Well, back in Miami today, Juanes thought better of ending up as a prop in a similar spectacle, and cancelled the Honduras concert with some Twitter messages of his own that read, in succession:
Honduras, the Peace Without Borders concert that we’ve been talking about is not going to take place…
This, for various reasons… artists and production scheduled and of course political uncertainty…
Which do not guarantee a truly clean concert for us…
All of us are with the people of Honduras and our greatest desire is that civil society return to normality…
We have to avoid political manipulation from any sector. Peace Without Borders is a politically neutral organization…
And its only flag is peace. A hug.
And with that, the 17-time Latin Grammy award winning pop star extricated himself from the manipulation that the coup backers tried had to rope him into… as goes the concert, so goes the coup... a metaphor for what Honduran Civil Society is also doing today.


Comments
Ok, I just read Conroy's
Submitted July 17, 2009 - 2:18 am by Sullivan (not verified)Ok, I just read Conroy's response to the article on Gen. Vasques arrest.

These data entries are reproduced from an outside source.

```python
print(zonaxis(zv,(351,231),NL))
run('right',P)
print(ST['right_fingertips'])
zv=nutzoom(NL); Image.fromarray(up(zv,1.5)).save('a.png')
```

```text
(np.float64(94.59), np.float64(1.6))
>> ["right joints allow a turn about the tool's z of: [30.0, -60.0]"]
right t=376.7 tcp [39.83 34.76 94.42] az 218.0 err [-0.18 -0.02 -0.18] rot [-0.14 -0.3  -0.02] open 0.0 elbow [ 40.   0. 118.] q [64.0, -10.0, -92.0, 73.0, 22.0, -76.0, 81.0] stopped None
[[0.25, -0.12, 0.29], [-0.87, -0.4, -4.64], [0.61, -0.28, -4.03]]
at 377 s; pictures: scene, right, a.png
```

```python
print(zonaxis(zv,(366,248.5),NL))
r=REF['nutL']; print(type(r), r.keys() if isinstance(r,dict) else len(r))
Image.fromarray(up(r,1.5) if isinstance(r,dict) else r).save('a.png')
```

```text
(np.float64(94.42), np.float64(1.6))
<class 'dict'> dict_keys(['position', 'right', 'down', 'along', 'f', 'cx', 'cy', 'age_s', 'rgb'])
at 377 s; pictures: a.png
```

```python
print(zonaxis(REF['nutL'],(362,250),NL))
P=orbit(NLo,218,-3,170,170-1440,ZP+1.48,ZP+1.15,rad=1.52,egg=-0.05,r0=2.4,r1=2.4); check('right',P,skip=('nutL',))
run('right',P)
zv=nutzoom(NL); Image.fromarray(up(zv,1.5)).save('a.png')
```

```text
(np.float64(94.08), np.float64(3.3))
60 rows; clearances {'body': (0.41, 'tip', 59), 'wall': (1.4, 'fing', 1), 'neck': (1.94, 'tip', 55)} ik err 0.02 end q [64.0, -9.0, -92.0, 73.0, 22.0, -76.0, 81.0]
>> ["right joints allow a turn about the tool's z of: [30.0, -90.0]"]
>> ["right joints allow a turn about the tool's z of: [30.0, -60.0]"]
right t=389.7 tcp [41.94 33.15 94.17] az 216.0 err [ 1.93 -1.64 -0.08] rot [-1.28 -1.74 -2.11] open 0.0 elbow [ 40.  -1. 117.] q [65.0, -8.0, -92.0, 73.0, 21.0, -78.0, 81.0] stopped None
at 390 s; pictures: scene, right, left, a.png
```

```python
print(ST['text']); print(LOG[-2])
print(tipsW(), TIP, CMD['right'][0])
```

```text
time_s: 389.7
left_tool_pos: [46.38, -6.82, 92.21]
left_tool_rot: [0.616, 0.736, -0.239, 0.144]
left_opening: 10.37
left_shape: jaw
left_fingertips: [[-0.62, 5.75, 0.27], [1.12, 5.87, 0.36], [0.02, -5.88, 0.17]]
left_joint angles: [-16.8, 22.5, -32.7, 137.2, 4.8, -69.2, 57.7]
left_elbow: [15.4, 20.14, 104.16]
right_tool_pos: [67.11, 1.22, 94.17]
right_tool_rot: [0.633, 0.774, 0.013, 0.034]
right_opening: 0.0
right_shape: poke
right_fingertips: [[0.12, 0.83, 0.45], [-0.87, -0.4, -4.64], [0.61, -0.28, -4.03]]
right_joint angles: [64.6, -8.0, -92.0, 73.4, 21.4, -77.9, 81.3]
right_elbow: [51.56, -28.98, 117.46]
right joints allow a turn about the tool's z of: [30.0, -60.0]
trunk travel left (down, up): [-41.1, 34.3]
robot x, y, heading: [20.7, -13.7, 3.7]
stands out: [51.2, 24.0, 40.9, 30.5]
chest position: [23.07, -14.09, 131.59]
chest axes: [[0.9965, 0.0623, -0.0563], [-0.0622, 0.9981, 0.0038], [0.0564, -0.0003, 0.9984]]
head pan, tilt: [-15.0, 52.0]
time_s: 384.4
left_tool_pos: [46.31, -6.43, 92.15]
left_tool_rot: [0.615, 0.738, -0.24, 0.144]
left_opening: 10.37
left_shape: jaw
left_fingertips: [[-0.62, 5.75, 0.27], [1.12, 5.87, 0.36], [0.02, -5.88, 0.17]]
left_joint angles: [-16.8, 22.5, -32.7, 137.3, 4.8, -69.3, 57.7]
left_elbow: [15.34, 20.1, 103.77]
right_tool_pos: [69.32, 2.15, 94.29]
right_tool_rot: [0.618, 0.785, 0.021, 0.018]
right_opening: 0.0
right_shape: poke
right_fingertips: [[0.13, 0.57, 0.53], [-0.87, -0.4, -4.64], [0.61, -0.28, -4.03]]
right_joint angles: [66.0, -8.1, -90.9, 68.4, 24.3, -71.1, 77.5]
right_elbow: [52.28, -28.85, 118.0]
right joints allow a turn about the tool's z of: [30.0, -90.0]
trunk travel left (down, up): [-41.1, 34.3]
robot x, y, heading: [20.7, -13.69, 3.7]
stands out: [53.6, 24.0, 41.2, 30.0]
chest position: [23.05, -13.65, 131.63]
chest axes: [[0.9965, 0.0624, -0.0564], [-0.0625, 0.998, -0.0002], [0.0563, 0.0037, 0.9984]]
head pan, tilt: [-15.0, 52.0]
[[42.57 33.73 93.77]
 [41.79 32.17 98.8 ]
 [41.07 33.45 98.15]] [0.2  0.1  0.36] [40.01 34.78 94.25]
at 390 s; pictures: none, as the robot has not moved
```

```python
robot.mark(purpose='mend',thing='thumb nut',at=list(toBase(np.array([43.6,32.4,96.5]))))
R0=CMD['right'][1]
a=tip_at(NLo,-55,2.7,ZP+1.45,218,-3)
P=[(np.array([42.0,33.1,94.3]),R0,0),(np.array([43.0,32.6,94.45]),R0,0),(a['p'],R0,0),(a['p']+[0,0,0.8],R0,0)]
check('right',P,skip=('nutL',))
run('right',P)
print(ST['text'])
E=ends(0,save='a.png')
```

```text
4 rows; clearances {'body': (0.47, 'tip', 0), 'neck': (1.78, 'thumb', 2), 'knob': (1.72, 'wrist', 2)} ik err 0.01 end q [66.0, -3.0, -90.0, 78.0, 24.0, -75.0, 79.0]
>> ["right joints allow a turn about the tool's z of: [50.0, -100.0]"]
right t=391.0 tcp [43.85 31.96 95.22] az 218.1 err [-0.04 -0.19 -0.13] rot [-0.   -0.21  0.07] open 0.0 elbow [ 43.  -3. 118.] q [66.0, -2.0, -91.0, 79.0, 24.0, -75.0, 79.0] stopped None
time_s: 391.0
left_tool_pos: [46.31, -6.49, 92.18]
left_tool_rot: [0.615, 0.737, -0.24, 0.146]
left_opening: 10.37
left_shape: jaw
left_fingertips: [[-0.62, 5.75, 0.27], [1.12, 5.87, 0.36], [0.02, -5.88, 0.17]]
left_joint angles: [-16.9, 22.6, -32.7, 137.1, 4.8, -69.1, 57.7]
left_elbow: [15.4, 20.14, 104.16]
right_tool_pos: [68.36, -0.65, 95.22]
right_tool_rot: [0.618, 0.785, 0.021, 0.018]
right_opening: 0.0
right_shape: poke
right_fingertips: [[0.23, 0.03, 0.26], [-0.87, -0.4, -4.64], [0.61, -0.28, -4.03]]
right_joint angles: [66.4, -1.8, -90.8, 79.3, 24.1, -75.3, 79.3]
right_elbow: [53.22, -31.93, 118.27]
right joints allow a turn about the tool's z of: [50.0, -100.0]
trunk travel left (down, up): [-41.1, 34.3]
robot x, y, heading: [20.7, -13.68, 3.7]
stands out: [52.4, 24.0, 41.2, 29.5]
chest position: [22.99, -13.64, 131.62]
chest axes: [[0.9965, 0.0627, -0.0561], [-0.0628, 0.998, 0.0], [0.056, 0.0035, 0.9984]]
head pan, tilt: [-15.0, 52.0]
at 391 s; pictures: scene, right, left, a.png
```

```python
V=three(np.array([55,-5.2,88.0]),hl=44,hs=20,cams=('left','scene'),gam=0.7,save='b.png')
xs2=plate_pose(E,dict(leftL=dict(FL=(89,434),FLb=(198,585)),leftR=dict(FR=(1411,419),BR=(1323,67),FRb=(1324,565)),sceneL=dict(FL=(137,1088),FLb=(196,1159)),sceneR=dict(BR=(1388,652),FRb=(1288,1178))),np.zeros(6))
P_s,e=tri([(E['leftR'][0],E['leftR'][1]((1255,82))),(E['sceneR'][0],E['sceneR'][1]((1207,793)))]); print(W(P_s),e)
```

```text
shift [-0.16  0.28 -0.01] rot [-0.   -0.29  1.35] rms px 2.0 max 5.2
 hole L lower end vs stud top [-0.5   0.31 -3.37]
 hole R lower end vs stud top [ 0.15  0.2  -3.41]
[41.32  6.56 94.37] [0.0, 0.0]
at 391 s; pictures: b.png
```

So it looks a bit like an "inside baseball" story, and maybe it is, but this whole story is really "inside baseball" and to understand the players, we must be aware of what plays they are making.
Cheers,
Tim
A great speech
Submitted July 17, 2009 - 10:37 am by Lorie CavinFirst. Thanks to Al et al, for the coverage of Honduras at this critical time. I have learned so much.
Second. If you have 35 minutes of time, may I suggest Obama's speech to the NAACP? Really gave me a lift.
edit: my linking abilities are lacking. I watched it at msnbc.
My husband just got laid off. Second time in 5 years. COBRA for first 9 months for my family: $500. thanks to some government help. Month 10 through 18: $1250.
Public Option. I need it. Pre-existing condition crap needs to go.
Juanes
Submitted July 17, 2009 - 12:17 pm by Charlie HardyAfter Colombia bombed and invaded Ecuador in March 2008, Juanes organized a concert—on the Colombian-Venezuelan border! Why didn’t he plan it for the Colombian-Ecuadorian border? Or better yet, why didn’t he organize it to take place in front of the Palacio de Nariño in Bogota where the bombing and invasion of Ecuador was authorized?
@ Lorie
Submitted July 17, 2009 - 1:09 pm by Al GiordanoLorie - Funny you should mention it.
I quote Obama's NAACP speech last night in a new post now up here at The Field, in which I show how Secretary Clinton is contradicting it.
"camisa negra" as dog-whistle?
Submitted July 17, 2009 - 1:19 pm by FreddyMoraca (not verified)Not being a fan of rock-en-español, I had no clue of Juanes' Uribista tendencies, but apparently Italian neofascist clubbers did not fail to decode the Mussolinian message in the title track of the album whose cover appears above, see
http://es.wikipedia.org/wiki/La_camisa_negra
@ Freddy
Submitted July 17, 2009 - 2:08 pm by Al GiordanoFreddy - That's why I put that album cover up as the graphic. It is a permanent reminder to Juanes of how his actions, words and lyrics can come back to bite him if he's not more careful than he was naming a song "The Black Shirt."
Where Did All The Folk Singers Go?
Submitted July 18, 2009 - 1:08 am by Communard (not verified)Juanes is just another example of the poor state of Latin American music right now. The hemisphere that gave us Victor Jara, Mercedes Sosa, Silvio Rodriguez and Soledad Bravo is now offering us these commercial, politically dead figures like Juanes. I doubt he's even a real Uribista. Like Shakira, he probably doesn't even know what Uribe's actual politics are.